NEW YORK (GenomeWeb) – Diamir, a developer of microRNA-based diagnostics, released new data suggesting that the expression signatures of a handful of the non-coding RNAs can be used to detect Parkinson's disease (PD), as well as differentiate it from Alzheimer's disease (AD).
The findings come as Diamir looks to expand upon a more-developed effort to develop a miRNA-based test for the early detection of mild cognitive impairment (MCI), which the company's top executive said is still on track for a potential market launch next year. The new data also come on the heels of the issuance of the firm's first US patent covering aspects of the method used in these tests.
Since its founding in 2009, Diamir has generated a body of data suggesting that levels of certain brain-enriched miRNAs can be used to differentiate MCI sufferers from age-matched healthy controls when used in combination with normalizer miRNAs obtained from areas of the brain unaffected by the condition.
For example, in 2012 the company reported in Aging that the miR-132 family and miR-134 miRNA families, paired with miR-491-5p and miR-370, respectively, could be used to identify MCI patients one to five years before clinical diagnosis with sensitivity of around 79 percent and specificity of up to 100 percent.
A follow-on validation study in larger independent sets of patients showed that expression of miR-132 family members could differentiate between MCI and age-matched controls with 84 to 94 percent sensitivity and 96 to 98 percent specificity. The miR-134 biomarkers, meantime, offered 74 to 88 percent sensitivity and 80 to 92 percent specificity.
According to Diamir CEO and co-founder Kira Sheinerman, the firm employed a similar approach for its PD and AD efforts, focusing on miRNA biomarker candidates from ones enriched in the midbrain/frontal cortex and hippocampus, respectively.

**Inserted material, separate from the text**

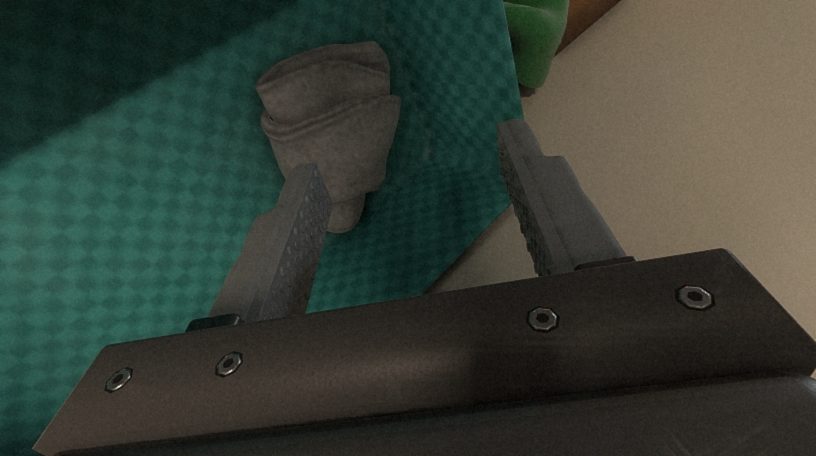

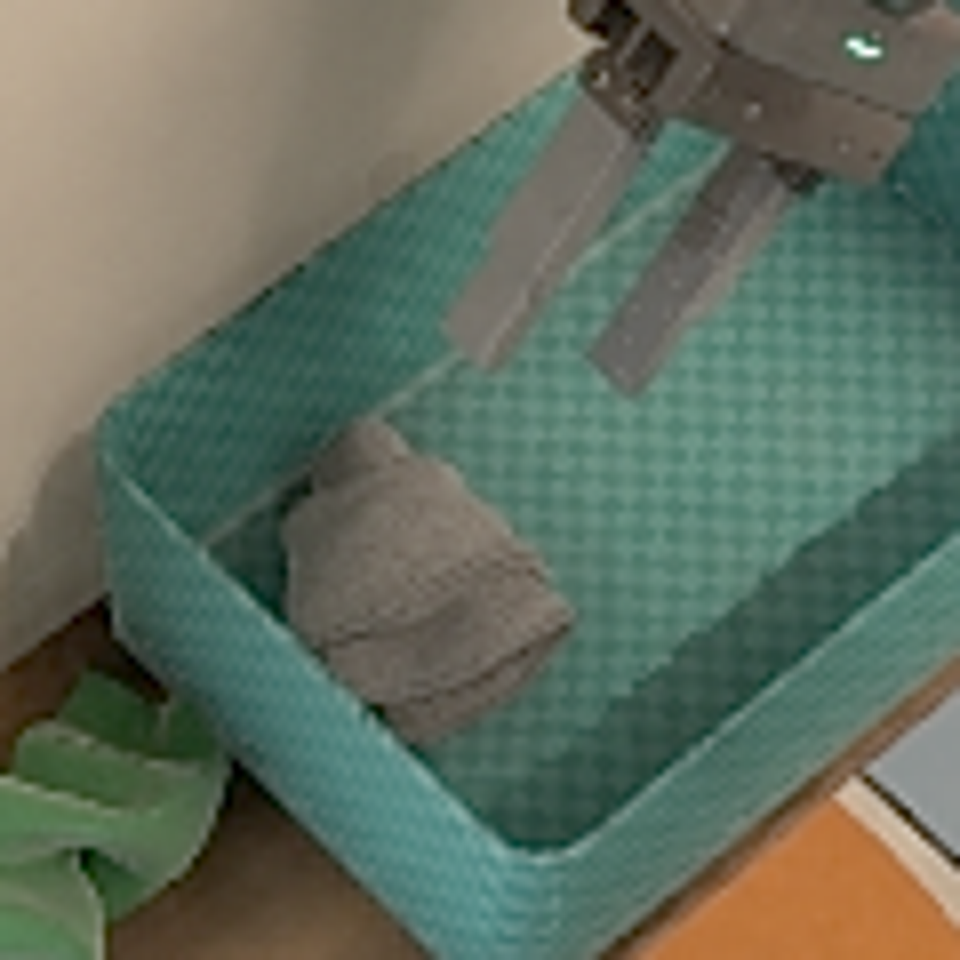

Once the candidates were identified, the company used a qRT-PCR approach to analyze plasma and serum samples of patients with either PD or AD, as well as age-matched controls, obtained from collaborators at the Roskamp Institute.
Diamir pinpointed 18 undisclosed miRNA biomarkers that could be used to differentiate PD patients from controls with an overall accuracy of 90 to 100 percent, sensitivity of 80 to 100 percent, and specificity of 95 to 100 percent.
PD patients could also be differentiated from AD patients and controls, the company said.
The findings were presented at this year's Biomarkers & Diagnostics World Congress in Philadelphia.
Sheinerman stressed that the AD/PD data are still preliminary, and that Diamir is continuing to validate the biomarkers in retrospective and prospective studies in larger cohorts of patients, including asymptomatic ones. At the same time, the company is expanding into other neurodegenerative diseases and expects to report new data throughout this year.
Meanwhile, Diamir is pushing ahead with its MCI-detection test, further refining it in anticipation of making it available to clinicians through a CLIA lab partner. The company sees utility for such a product ahead of neuroimaging and cerebrospinal fluid analyses, which can be costly and invasive, and as a way of identifying asymptomatic individuals who will go on to develop cognitive impairment so that they could be treated early.
While technical setbacks or funding issues could change Diamir's timeline, Sheinerman said that she anticipates the product becoming available in the first half of 2015.
Encouragingly, Diamir has also received a US patent — No. 8,648,017 — on its miRNA detection and analysis approach. Entitled "Methods of Using Small RNA from Bodily Fluids for Diagnosis and Monitoring of Neurodegenerative Diseases," the intellectual property claims the "detection of neuronal pathologies using quantitative analysis in bodily fluids of synapse and/or neurite small RNAs." It also covers the application of such methods for the "early diagnosis and monitoring of neurodegenerative diseases and other neurological disorders."
Sheinerman had previously noted that the US Supreme Court's ruling that human genes cannot be patented raises questions about the enforceability of patents covering specific miRNAs, adding that having IP protection around its analytical processes is expected to give Diamir a solid foundation for its upcoming products.